EDNOTE. I do not recall seeing Sergey
Karpukhin's "parallelism" in print but I find a marginal pencil note in my
copy of the Boyd biography. It caught my eye because I had included that Herzen
episode in EYEWITNESS, a Russian language reader that I co-compiled. BTW anyone
at all interested in Russian history will enjoy Herzen's marvellous
memoirs.
----- Original Message -----
Sent: Sunday, May 02, 2004 7:29 AM
Subject: VDN and Herzen
In Brian Boyd's THE RUSSIAN YEARS
(I'm using the Russian translation actually) there described an
episode (Chapter 1, IV) from Vladimir Dmitriyevich Nabokov's student life. In
March 1890 he was arrested along with other students who demonstrated for
academic freedoms and independence of universities. They were kept in custody
till late evening, without the authorities starting an enquiry. And then the
Petersburg general governor arrived and ordered to release Nabokov, a son
of the former minister of justice. VDN asked if his friends would be released
with him. As the answer to this was "No", he decided to stay in prison with
friends.
In BYLOE I DUMY (Part 1, Chapter VI) A.I.

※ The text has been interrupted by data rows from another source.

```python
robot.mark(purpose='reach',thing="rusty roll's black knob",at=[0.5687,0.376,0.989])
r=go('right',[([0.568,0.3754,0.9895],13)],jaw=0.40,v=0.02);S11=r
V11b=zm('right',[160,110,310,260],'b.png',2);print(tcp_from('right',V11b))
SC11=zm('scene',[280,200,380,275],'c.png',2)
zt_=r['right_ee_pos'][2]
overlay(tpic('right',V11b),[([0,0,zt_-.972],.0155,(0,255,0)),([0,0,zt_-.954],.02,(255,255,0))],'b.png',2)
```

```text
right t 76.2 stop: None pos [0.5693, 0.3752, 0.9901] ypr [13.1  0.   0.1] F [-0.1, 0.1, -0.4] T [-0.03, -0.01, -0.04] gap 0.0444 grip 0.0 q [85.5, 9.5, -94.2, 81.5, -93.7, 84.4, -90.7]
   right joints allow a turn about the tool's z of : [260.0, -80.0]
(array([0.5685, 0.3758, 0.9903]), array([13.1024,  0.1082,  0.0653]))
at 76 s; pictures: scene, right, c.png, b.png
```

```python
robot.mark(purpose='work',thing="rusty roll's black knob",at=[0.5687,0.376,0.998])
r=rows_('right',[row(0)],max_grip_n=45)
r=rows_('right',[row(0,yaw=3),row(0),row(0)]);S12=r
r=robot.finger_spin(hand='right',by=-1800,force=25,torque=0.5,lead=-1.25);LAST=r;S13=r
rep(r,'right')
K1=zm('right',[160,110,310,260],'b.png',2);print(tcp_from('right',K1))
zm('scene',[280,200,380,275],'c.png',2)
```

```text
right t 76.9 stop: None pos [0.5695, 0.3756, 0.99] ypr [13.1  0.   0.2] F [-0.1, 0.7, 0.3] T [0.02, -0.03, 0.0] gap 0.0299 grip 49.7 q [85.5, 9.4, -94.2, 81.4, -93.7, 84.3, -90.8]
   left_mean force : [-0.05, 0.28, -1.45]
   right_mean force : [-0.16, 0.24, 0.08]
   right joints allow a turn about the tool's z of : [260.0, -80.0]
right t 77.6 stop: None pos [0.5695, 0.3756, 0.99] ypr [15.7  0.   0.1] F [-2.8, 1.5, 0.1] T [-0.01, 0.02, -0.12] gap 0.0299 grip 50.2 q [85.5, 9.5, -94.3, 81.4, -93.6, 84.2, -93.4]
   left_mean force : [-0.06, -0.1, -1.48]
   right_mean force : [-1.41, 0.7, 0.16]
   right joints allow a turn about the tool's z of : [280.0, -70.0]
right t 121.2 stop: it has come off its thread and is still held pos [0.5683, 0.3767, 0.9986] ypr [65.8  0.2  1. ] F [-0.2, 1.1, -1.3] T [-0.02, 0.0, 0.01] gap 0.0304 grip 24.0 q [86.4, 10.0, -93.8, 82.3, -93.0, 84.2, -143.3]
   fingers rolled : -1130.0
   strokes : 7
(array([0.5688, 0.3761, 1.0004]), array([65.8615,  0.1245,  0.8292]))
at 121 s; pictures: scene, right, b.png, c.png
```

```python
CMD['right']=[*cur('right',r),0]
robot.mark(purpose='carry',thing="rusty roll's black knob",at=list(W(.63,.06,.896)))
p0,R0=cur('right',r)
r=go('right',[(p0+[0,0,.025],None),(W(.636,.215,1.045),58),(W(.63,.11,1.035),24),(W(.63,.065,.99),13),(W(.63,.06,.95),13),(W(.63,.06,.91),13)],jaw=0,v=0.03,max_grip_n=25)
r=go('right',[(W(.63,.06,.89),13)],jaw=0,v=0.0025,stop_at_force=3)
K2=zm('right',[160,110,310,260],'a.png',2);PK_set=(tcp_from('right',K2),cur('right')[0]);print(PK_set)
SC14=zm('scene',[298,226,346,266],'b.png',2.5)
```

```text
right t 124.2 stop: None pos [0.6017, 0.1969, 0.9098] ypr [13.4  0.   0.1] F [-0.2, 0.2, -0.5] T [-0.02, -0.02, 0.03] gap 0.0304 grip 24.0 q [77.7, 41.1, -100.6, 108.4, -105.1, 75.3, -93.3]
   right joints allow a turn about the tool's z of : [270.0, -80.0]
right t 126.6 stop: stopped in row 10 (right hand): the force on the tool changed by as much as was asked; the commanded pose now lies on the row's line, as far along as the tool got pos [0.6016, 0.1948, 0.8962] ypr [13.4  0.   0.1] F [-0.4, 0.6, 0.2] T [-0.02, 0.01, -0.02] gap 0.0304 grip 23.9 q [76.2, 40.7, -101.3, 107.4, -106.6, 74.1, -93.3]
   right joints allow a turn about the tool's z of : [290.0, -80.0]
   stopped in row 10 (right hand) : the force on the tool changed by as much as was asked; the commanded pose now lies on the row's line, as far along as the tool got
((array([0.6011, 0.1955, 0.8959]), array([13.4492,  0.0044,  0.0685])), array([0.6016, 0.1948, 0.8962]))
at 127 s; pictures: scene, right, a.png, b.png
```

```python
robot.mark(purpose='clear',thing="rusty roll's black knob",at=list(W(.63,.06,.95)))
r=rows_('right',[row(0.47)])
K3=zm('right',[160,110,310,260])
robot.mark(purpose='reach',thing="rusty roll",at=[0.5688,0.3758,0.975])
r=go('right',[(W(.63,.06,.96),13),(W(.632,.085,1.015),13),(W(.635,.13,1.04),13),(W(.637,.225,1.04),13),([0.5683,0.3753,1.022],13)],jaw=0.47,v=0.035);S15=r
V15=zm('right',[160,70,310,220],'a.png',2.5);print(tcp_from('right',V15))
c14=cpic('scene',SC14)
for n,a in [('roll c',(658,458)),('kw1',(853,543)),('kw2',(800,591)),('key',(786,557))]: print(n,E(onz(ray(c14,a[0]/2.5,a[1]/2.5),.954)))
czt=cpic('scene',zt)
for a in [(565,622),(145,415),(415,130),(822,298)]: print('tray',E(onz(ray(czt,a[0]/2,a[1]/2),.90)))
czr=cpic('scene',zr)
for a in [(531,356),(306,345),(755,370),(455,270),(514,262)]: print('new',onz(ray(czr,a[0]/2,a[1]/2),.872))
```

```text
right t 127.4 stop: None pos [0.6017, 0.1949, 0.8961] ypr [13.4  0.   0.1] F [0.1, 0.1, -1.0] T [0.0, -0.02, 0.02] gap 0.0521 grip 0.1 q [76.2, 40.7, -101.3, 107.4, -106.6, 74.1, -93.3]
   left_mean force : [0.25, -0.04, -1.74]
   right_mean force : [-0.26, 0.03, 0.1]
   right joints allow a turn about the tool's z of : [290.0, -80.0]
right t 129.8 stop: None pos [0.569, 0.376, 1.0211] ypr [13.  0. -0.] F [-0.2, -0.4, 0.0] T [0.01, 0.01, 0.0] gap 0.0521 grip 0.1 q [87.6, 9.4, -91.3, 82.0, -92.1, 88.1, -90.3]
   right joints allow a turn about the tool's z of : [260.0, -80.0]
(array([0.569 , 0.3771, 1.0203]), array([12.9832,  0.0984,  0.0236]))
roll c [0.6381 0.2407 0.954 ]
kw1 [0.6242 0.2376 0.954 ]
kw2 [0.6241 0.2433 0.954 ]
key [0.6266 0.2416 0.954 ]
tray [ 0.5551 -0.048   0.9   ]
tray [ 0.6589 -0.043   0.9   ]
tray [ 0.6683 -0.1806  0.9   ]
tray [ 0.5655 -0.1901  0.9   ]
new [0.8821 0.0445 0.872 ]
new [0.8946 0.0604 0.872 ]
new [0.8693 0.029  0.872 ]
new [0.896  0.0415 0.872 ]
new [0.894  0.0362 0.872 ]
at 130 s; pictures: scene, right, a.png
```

Herzen tells about a similar episode from his own student
life (he was arrested in consequence of the "Malov" affair - students evicted a
rude and ignorant professor from the lecture room). VN wrote in SPEAK, MEMORY
under the picture of their Petersburg house in Bolshaya Morskaya (Herzen Street
under the Soviets) that BYLOE I DUMY was his father's favourite book.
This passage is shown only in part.